Salah satu tonggak sejarah bangsa ini adalah terjadinya reformasi pada tahun 1998 lalu. Pergantian dari pemerintah Orde Baru yang beralih pada pemerintah era Reformasi membawa perubahan yang cukup signifikan dalam republik ini. Pemerintahan yang mengklaim menjunjung transparansi kepada publik dalam berbagai sektor berdampak seperti dua sisi mata uang. Positifnya, menimbulkan keterbukaan dalam segala bidang itu melibatkan publik untuk berpartisipasi dalam mengawasi jalannya roda pemerintahan. Tapi, sisi negatifnya adalah keterbukaan tersebut malah cenderung kebablasan, sehingga sulit untuk menghargai perbedaan yang ada.
Alhasil, salah satu contohnya adalah tingkat intoleransi semakin besar dan kenyamanan untuk beribadah dengan aman menjadi hal yang cukup mahal.

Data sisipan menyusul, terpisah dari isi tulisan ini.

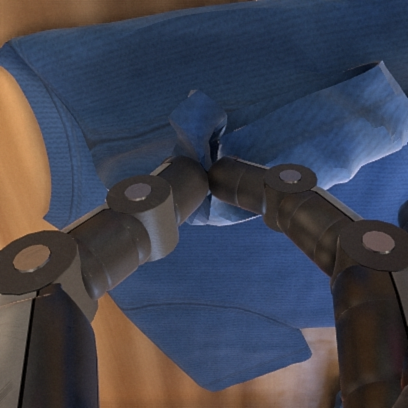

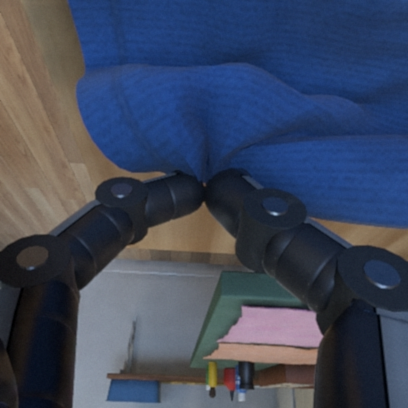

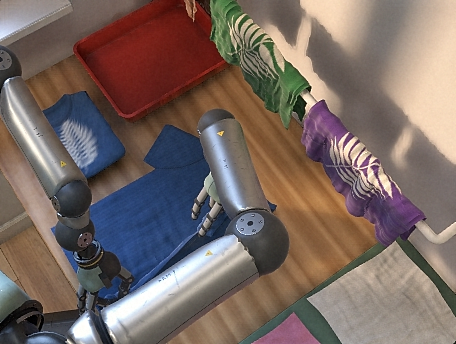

Tidak mengherankan, jika agama kerap dijadikan komoditi atau sebagai alat politik untuk menghalalkan tujuan dan tak menutup kemungkinan hal ini juga bisa digunakan jelang Pilkada 2018 dan Pilpres 2019 mendatang. Dan, lagi-lagi atas nama agama dengan membabi buta sejumlah orang rela mati demi yang katanya yakin akan kebenaran dengan aksi bom bunuh diri yang mengakibatkan tewasnya sejumlah orang.

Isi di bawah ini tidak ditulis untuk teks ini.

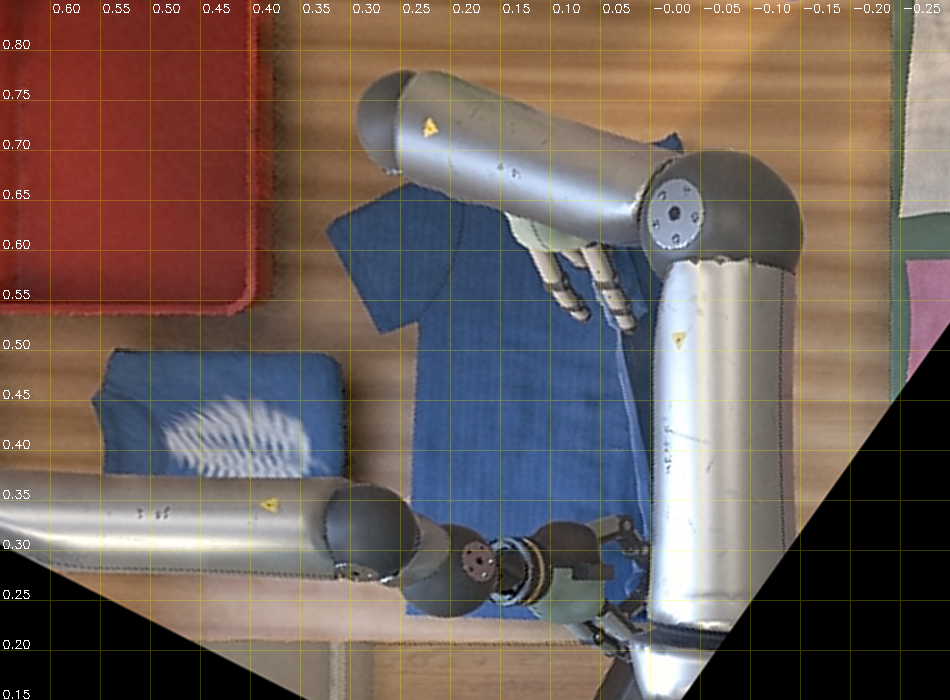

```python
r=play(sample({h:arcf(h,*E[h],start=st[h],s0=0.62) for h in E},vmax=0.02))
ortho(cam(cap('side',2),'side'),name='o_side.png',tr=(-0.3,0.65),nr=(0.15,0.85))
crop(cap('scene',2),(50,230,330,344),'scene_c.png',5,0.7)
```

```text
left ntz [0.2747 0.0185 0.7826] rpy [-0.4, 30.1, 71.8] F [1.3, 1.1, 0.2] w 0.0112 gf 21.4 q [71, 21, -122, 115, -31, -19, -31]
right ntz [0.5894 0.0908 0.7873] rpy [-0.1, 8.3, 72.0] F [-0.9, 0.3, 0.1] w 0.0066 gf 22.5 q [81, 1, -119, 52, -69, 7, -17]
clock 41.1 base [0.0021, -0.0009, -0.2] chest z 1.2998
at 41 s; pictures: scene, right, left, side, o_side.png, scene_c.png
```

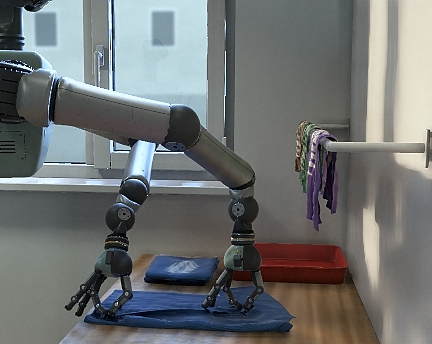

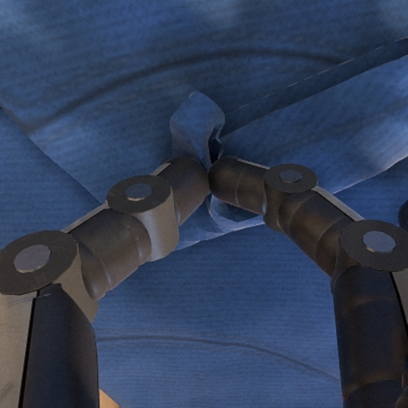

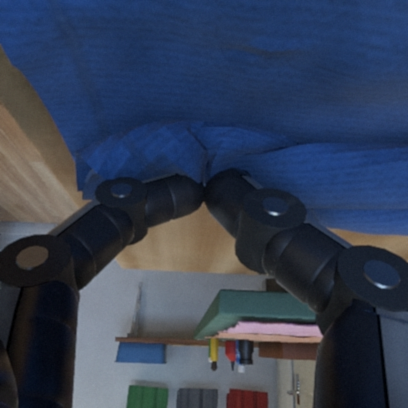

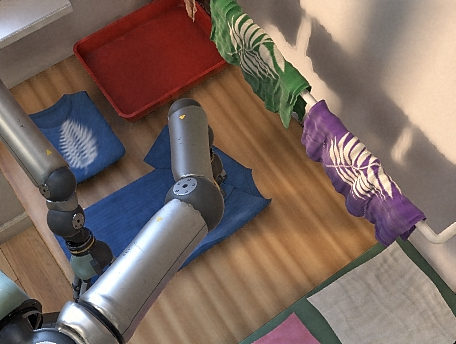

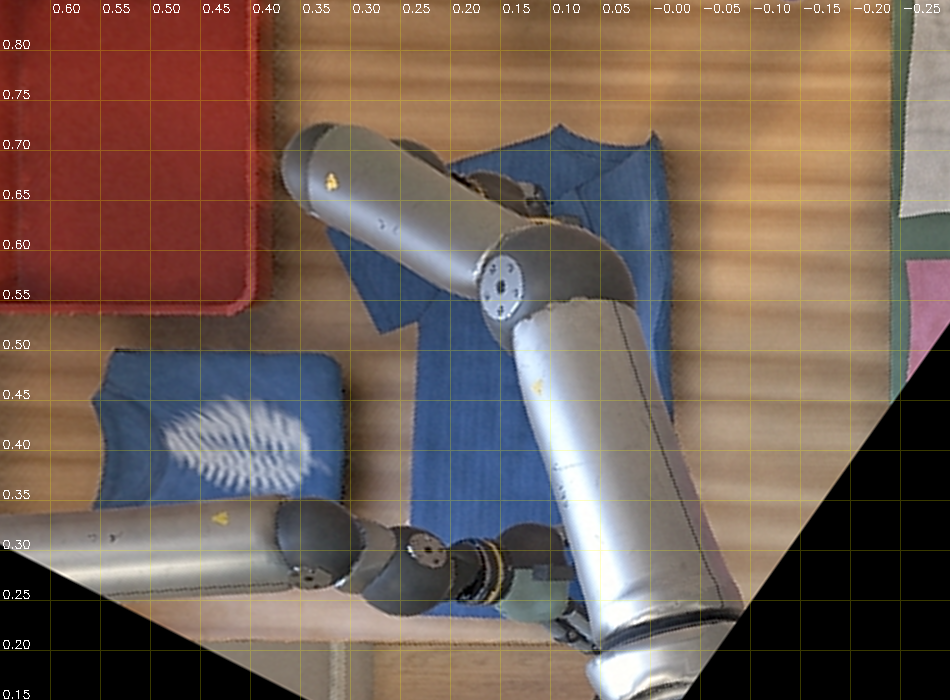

Seperti yang terjadi pada bulan 8 Mei 2018 lalu di Mako Brimob, Kelapa Dua Depok, Jawa Barat, lalu tiga gereja di Surabaya, Sidoarjo dan Riau yang diduga dilakukan oleh kelompok JAD (Jamaah Ansharut Daulah), yakni kelompok teroris yang berbasis di Indonesia dan dibentuk tahun 2015 yang merupakan pengikut ISIS. Kini Indonesia bisa dikatakan sebagai darurat terorisme. Apalagi, saat ini radikalisme juga sudah menyusup ke beberapa kampus hingga lembaga pemerintahan. Dengan keadaan tersebut apakah berarti Pancasila “gagal” dijiwai oleh warga republik ini, sehingga radikalisme bisa berkembang sedemikian pesat.

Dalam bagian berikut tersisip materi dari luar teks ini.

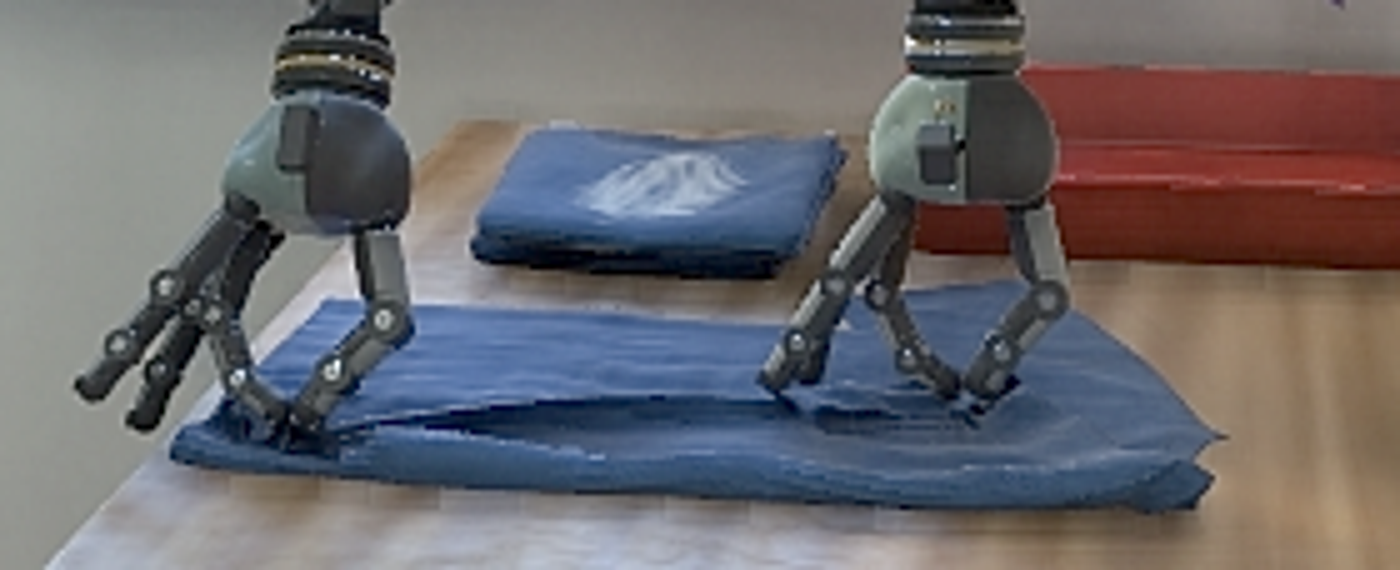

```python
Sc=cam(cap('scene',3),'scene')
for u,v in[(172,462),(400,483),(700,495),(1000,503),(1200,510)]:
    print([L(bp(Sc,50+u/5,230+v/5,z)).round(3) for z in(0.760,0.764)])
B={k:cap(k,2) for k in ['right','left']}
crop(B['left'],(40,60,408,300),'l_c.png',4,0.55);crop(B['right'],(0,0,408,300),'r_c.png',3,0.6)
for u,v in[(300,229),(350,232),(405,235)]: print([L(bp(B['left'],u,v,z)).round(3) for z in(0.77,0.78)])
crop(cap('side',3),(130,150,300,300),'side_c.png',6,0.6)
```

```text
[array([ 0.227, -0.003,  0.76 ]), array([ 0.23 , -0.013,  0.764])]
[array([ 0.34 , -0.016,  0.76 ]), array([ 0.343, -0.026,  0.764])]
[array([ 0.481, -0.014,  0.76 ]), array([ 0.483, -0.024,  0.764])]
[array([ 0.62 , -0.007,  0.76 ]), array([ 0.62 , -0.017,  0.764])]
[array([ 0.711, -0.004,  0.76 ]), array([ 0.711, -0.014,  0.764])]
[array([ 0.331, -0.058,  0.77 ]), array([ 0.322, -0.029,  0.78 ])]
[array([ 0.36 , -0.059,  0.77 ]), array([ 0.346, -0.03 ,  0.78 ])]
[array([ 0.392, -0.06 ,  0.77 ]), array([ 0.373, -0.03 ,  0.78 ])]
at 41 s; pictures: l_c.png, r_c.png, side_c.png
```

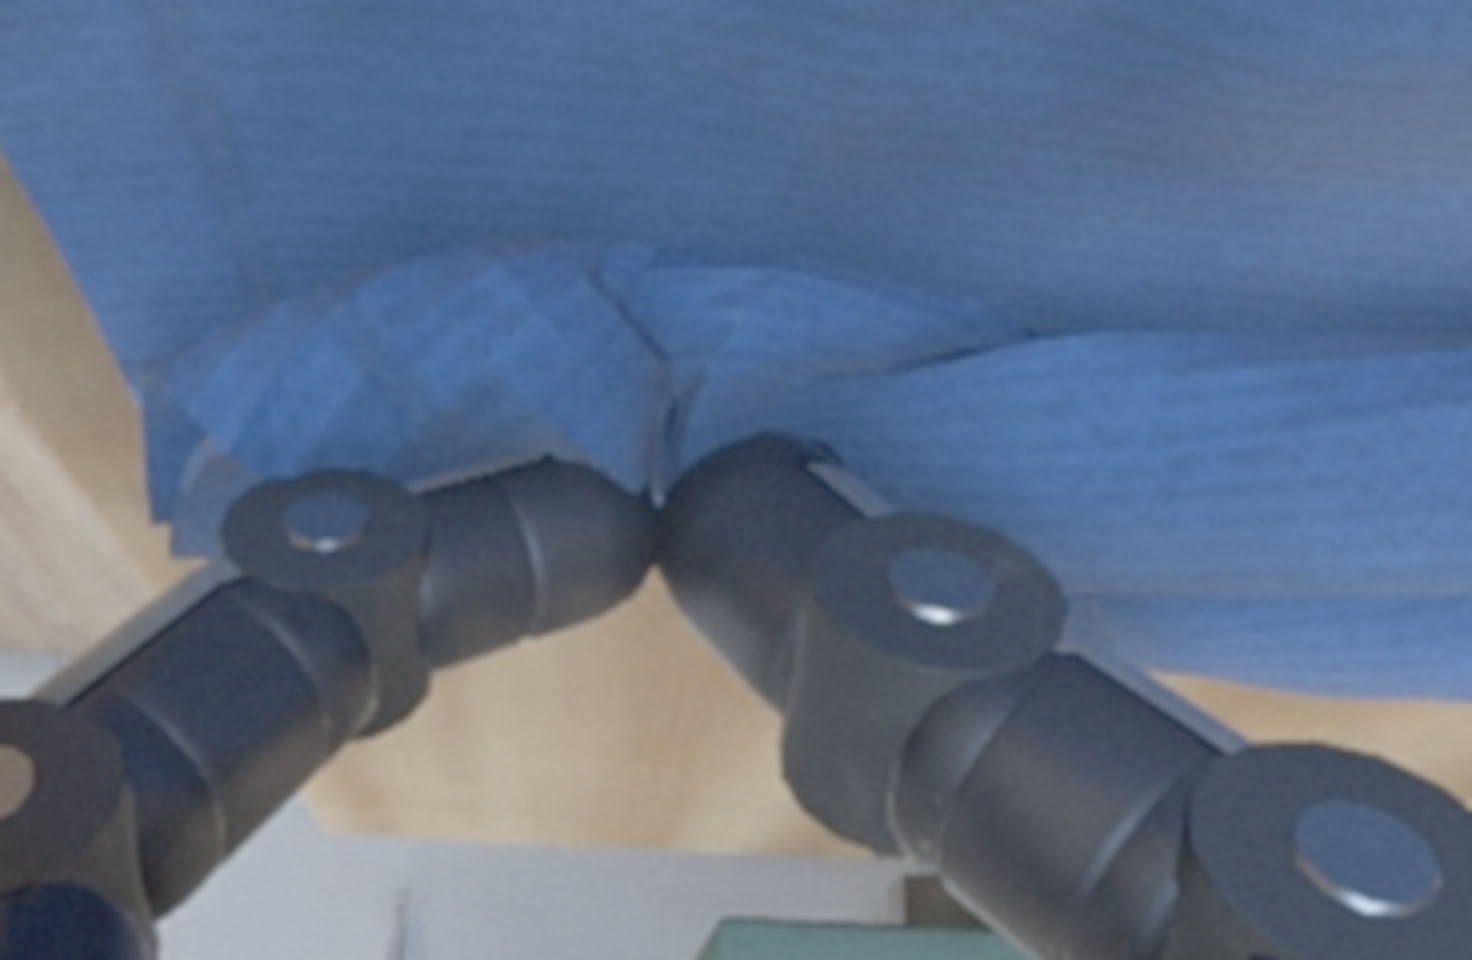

“Mengenai bibit radikalisme sudah lama ada. Dan, sebetulnya komitmen kita dengan Pancasila sedang diuji dan ini tidak lepas dari kepentingan global oleh pihak-pihak tertentu,” jelas tokoh nasionalis dan Wakil Ketua Persatuan Alumni GMNI serta Wakil Ketua Umum Pro Jokowi, Budianto Tarigan, S.Sos, S.H. saat diwawancarai Majalah NARWASTU melalui sambungan telepon. Sedangkan mengutip dari aktual.com, mantan Ketua Mahkamah Konstitusi (MK), Prof. Dr. Mahfud M.D., S.H. berpendapat, sebenarnya mereka itu bukan tidak menerima Pancasila atau ingin radikal dan tidak toleran, melainkan sesungguhnya mencari keadilan dan melakukan protes atas ketidakberesan agar jalannya negara dan pemerintahan sesuai dengan Pancasila.
Bermacam-macam ideologi memang sejak lama ada di Indonesia. Tak terkecuali tentang paham radikalisme yang kian berkembang cepat dan sistematis, sehingga teror memang nyata ada di republik ini termasuk penyebaran teror di media sosial dan hal itu tidak boleh dibiarkan. Seperti yang dikatakan oleh Mahfud M.D. seperti dikutip cnnindonesia.com, agar para penegak hukum untuk cepat mengantisipasi hal itu. “Aparat penegak hukum, Densus 88 Antiteror, polisi supaya bekerja secara profesional. Mereka-mereka yang radikal dikejar,” ujar pria berdarah Madura dan mantan Menteri Pertahanan RI itu.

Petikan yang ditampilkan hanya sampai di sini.